Sicuramente l'alopecia androgenetica o calvizie comune. Questo è un disturbo che può essere considerato quasi un evento fisiologico nella vita di molti uomini e donne.La calvizie comune interessa oltre l'uomo, i primati quali l'orango, il macaco e lo scimpanzè. Essa è geneticamente determinata, influenzata dagli ormoni maschili e compare alla pubertà con una recessione della linea di impianto dei capelli in regione frontale. Per una valutazione del grado di calvizie è universalmentc accettata la cosidetta "Scala di Hamilton"; partendo dai gradi I, II,e IIa,che vengono considerati nella norma, si passa ad un arretramento bitemporale simmetrico della linea di attaccatura dei capelli; segue quindi la calvizie del vertice, per finire al grado VI e VII dove c'è confluenza della calvizie frontale e del vertice risparmiando solo le aree laterali e occipitali del cuoio capelluto. 
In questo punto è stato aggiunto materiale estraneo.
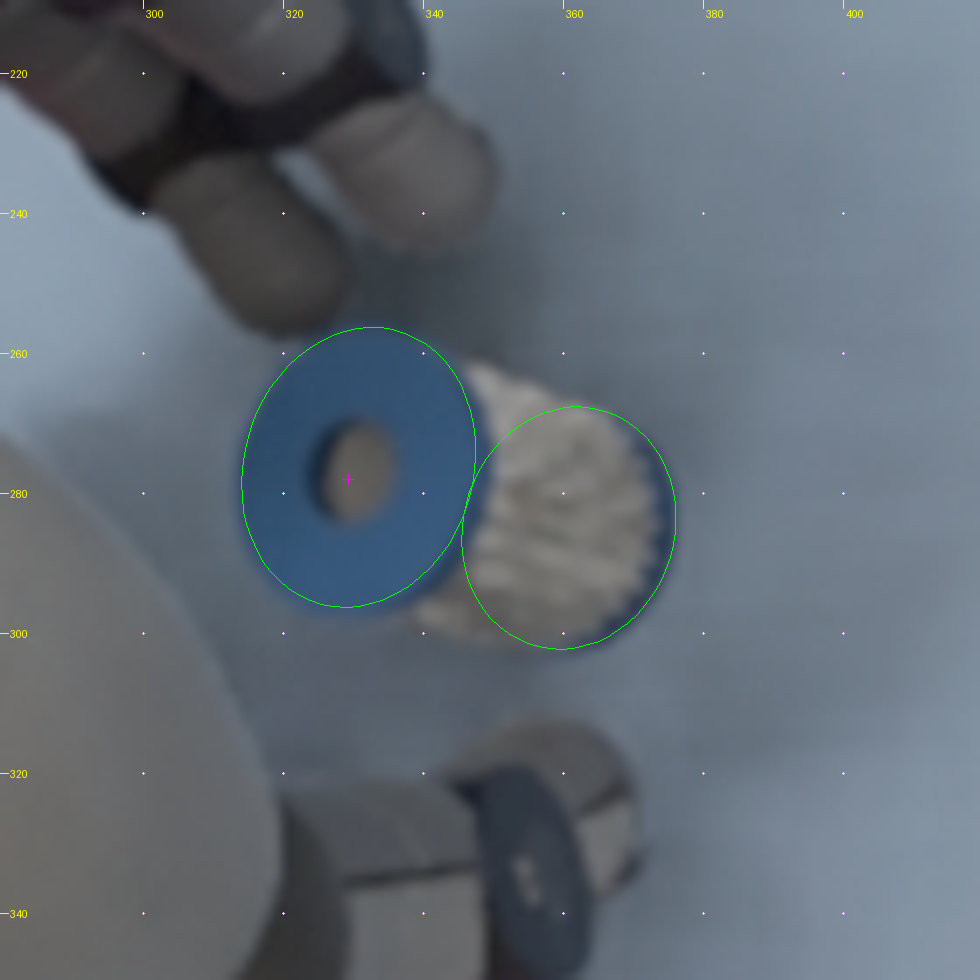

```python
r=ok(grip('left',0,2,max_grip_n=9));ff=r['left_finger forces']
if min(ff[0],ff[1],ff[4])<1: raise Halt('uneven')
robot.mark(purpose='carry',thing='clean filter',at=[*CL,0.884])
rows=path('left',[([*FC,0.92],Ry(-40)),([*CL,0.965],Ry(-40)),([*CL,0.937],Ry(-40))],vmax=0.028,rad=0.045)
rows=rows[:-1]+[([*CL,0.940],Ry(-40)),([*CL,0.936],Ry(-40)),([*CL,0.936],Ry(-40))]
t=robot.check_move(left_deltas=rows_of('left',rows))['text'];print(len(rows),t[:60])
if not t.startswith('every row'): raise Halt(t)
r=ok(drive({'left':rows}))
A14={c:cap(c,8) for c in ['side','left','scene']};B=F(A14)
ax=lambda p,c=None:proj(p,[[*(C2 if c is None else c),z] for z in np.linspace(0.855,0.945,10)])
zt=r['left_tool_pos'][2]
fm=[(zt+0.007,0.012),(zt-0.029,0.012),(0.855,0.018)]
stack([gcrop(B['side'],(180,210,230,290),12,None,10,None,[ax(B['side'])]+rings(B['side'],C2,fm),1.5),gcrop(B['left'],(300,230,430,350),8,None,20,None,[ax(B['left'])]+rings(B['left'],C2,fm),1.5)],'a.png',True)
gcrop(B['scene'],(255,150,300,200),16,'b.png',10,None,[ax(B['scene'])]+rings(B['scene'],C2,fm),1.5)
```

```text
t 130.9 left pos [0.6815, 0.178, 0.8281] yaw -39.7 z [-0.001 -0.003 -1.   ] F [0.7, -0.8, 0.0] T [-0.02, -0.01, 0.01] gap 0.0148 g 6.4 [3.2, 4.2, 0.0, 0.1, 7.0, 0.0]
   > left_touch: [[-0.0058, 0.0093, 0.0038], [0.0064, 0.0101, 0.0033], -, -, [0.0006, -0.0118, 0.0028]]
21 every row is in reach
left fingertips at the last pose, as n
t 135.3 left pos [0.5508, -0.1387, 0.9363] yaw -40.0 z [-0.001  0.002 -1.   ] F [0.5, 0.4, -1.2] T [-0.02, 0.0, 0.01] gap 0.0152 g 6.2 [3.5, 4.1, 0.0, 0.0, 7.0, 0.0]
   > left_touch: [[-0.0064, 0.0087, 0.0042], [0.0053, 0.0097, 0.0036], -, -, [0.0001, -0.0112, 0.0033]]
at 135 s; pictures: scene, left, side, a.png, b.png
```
L'evoluzione,talvolta inesorabile verso forme di cadute più preoccupanti può essere solo in parte modificato dalla terapia che sfrutta due farmaci: il minoxidil in preparazione dal 2% al 5% in veicolo di alcol e glicole propilenico per uso locale, l'uso di antiandrogeni per via orale. Quest'ultima terapia è riservata al solo sesso femminile. Le prospettive terapeutiche nell'immediato futuro si prevedono ancora più . . .incoraggianti.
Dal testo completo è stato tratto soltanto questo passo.